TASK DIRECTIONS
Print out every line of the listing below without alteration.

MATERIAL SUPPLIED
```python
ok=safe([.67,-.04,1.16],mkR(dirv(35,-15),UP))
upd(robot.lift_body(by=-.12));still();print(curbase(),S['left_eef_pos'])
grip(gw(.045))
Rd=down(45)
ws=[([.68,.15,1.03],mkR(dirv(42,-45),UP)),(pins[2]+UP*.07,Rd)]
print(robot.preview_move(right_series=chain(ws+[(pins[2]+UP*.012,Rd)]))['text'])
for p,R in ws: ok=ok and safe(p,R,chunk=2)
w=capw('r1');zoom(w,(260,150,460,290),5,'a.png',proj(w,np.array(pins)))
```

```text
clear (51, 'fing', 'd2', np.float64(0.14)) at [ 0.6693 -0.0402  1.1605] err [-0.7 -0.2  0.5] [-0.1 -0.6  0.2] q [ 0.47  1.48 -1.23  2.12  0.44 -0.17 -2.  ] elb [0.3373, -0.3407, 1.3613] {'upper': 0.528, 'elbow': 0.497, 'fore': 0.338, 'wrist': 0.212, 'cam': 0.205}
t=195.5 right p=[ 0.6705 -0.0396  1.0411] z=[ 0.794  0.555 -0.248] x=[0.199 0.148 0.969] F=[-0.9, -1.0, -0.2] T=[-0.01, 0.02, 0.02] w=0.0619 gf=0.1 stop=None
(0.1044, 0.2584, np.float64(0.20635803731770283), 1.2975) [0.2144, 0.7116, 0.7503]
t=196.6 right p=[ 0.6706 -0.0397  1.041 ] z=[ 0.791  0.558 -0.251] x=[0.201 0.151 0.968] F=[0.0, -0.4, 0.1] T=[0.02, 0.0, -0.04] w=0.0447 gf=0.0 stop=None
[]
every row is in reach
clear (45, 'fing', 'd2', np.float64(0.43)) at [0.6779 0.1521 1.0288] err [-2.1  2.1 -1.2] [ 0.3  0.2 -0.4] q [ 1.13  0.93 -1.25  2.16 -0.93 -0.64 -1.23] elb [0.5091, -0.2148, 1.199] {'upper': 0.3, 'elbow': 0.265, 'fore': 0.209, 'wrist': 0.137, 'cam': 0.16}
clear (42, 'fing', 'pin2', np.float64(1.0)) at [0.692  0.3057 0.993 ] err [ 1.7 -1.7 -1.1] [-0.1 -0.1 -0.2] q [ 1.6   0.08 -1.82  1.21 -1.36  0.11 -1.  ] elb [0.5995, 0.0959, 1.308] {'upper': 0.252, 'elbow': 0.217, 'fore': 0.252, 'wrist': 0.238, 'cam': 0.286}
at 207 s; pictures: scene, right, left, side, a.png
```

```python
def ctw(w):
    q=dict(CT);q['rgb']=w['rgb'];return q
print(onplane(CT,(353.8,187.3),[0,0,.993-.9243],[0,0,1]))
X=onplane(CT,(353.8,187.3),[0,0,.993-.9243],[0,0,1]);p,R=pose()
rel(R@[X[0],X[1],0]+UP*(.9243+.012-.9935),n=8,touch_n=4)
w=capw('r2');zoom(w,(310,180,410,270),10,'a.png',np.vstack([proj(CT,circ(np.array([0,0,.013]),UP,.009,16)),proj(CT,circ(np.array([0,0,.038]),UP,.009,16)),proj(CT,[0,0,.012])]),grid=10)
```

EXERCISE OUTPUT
```python
ok=safe([.67,-.04,1.16],mkR(dirv(35,-15),UP))
upd(robot.lift_body(by=-.12));still();print(curbase(),S['left_eef_pos'])
grip(gw(.045))
Rd=down(45)
ws=[([.68,.15,1.03],mkR(dirv(42,-45),UP)),(pins[2]+UP*.07,Rd)]
print(robot.preview_move(right_series=chain(ws+[(pins[2]+UP*.012,Rd)]))['text'])
for p,R in ws: ok=ok and safe(p,R,chunk=2)
w=capw('r1');zoom(w,(260,150,460,290),5,'a.png',proj(w,np.array(pins)))
```

```text
clear (51, 'fing', 'd2', np.float64(0.14)) at [ 0.6693 -0.0402  1.1605] err [-0.7 -0.2  0.5] [-0.1 -0.6  0.2] q [ 0.47  1.48 -1.23  2.12  0.44 -0.17 -2.  ] elb [0.3373, -0.3407, 1.3613] {'upper': 0.528, 'elbow': 0.497, 'fore': 0.338, 'wrist': 0.212, 'cam': 0.205}
t=195.5 right p=[ 0.6705 -0.0396  1.0411] z=[ 0.794  0.555 -0.248] x=[0.199 0.148 0.969] F=[-0.9, -1.0, -0.2] T=[-0.01, 0.02, 0.02] w=0.0619 gf=0.1 stop=None
(0.1044, 0.2584, np.float64(0.20635803731770283), 1.2975) [0.2144, 0.7116, 0.7503]
t=196.6 right p=[ 0.6706 -0.0397  1.041 ] z=[ 0.791  0.558 -0.251] x=[0.201 0.151 0.968] F=[0.0, -0.4, 0.1] T=[0.02, 0.0, -0.04] w=0.0447 gf=0.0 stop=None
[]
every row is in reach
clear (45, 'fing', 'd2', np.float64(0.43)) at [0.6779 0.1521 1.0288] err [-2.1  2.1 -1.2] [ 0.3  0.2 -0.4] q [ 1.13  0.93 -1.25  2.16 -0.93 -0.64 -1.23] elb [0.5091, -0.2148, 1.199] {'upper': 0.3, 'elbow': 0.265, 'fore': 0.209, 'wrist': 0.137, 'cam': 0.16}
clear (42, 'fing', 'pin2', np.float64(1.0)) at [0.692  0.3057 0.993 ] err [ 1.7 -1.7 -1.1] [-0.1 -0.1 -0.2] q [ 1.6   0.08 -1.82  1.21 -1.36  0.11 -1.  ] elb [0.5995, 0.0959, 1.308] {'upper': 0.252, 'elbow': 0.217, 'fore': 0.252, 'wrist': 0.238, 'cam': 0.286}
at 207 s; pictures: scene, right, left, side, a.png
```

```python
def ctw(w):
    q=dict(CT);q['rgb']=w['rgb'];return q
print(onplane(CT,(353.8,187.3),[0,0,.993-.9243],[0,0,1]))
X=onplane(CT,(353.8,187.3),[0,0,.993-.9243],[0,0,1]);p,R=pose()
rel(R@[X[0],X[1],0]+UP*(.9243+.012-.9935),n=8,touch_n=4)
w=capw('r2');zoom(w,(310,180,410,270),10,'a.png',np.vstack([proj(CT,circ(np.array([0,0,.013]),UP,.009,16)),proj(CT,circ(np.array([0,0,.038]),UP,.009,16)),proj(CT,[0,0,.012])]),grid=10)
```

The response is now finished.